Irey suggested plan sponsors use commercial databases to clean up data. Responding to an attendee question, he said about 90% of participant or beneficiary deaths are found using the Social Security Administration’s Death Master File (DMF)—and they are usually found within the first four days of death. However, Irey said the highest percentage of found deaths are through obituary searches. “We found a 0.08% error rate using the DMF, but our obituary search has a 0.05% error rate,” he said.
Clean Data for PRT Transactions
While clean data is important for identifying deaths and locating participants and beneficiaries, Dietrich told webinar attendees that his firm sees the application of data every day with pension risk transfer (PRT) activities—i.e., the offering of a lump-sum distribution window or the purchase of an annuity. “More benefits are settled via lump sums than annuities, and, with annuities, the transition to an insurance company is for the life of the benefit, so having good data is important,” he said.
When it comes to PRT activities, bad data can mean plan sponsor staff members have to spend more time cleaning up data or trying to communicate with participants and beneficiaries. It can also result in extra cost for mailings, project delays and even contract delays, Dietrich explained. “Time is money. A delay of communicating with participants can delay the contract with an insurer,” he said.
Bad data can also affect liability calculations, which are based on a participant’s date of birth and life expectancy, Dietrich added. “If you think someone is a certain age and they’re 10 years younger, a correction will come at a cost,” he said.
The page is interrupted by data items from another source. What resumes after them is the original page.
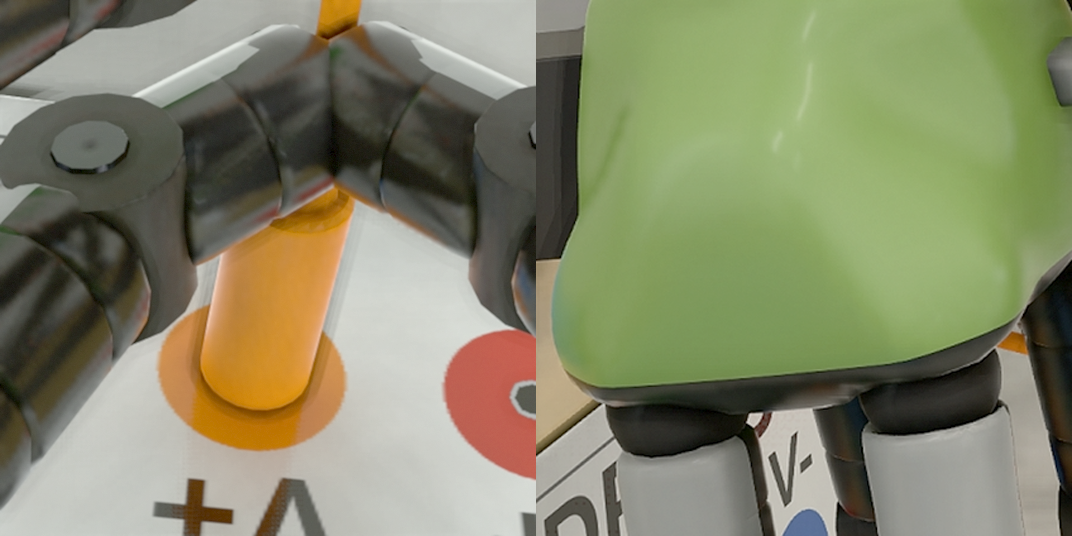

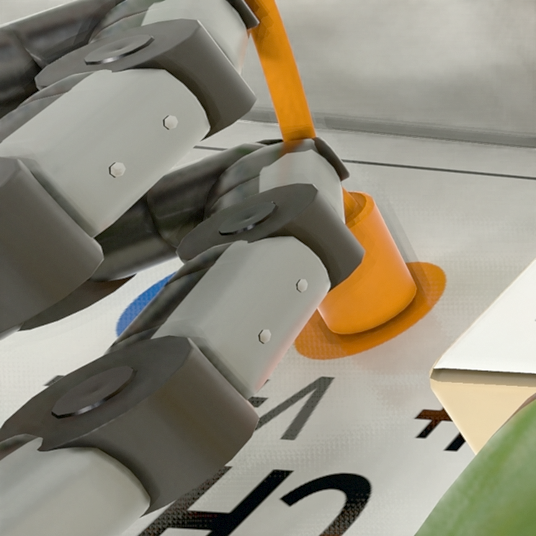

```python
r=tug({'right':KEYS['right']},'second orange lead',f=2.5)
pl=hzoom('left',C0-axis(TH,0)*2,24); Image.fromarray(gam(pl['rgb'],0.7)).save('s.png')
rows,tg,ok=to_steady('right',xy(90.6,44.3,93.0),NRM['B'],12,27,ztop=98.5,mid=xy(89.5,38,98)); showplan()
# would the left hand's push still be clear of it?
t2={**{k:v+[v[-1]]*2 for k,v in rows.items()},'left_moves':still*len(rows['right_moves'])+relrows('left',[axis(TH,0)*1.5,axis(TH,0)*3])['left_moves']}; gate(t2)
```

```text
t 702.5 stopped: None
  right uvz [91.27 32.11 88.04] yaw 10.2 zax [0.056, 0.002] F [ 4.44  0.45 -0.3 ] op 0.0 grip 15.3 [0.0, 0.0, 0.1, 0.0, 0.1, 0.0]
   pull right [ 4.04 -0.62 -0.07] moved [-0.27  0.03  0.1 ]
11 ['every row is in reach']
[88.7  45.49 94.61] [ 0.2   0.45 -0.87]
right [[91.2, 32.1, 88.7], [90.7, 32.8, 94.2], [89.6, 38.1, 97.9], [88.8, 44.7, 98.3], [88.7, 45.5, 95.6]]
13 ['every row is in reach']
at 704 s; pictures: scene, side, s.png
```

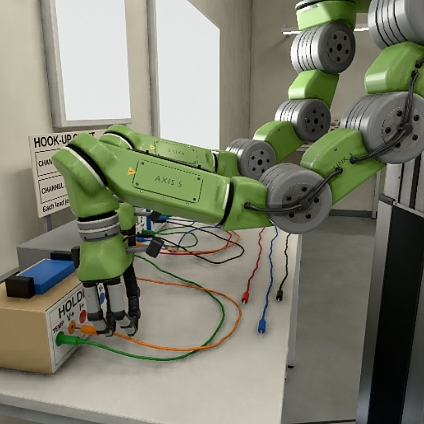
Having correct participant and beneficiary addresses is important to ensure the receipt of required communications, Dietrich noted. He said a lump-sum distribution can be 10% to 40% less costly for a plan sponsor than an annuity purchase, so sponsors want to get the highest take-up rate they can because it will save the plan meaningful dollars in an annuity purchase. “If you don’t have the right address, the participant can’t take a lump sum, so you will either have to include that person in the annuitization of liabilities or hand that person over to the PBGC [Pension Benefit Guaranty Corporation],” he said.
In addition, missing or unresponsive participants will limit the number of insurance companies that will bid on a plan sponsor’s liability, resulting in less choice and potentially higher costs, Dietrich said.
Knowing participants’ locations can save plan sponsors on PRT costs another way, Dietrich explained. “Over time, insurance companies and other data miners have gotten better at estimating how long participants will live. That comes into play with the price to purchase an annuity—insurers will estimate how long they will have to insure liabilities,” he said. “Today, insurers look at life expectancy on a more granular basis using [a participant’s] ZIP code or ZIP+4. Having that data will improve the costs for annuitizing liabilities. The less information insurers have, the more conservative they will be, which will cost more for plan sponsors.”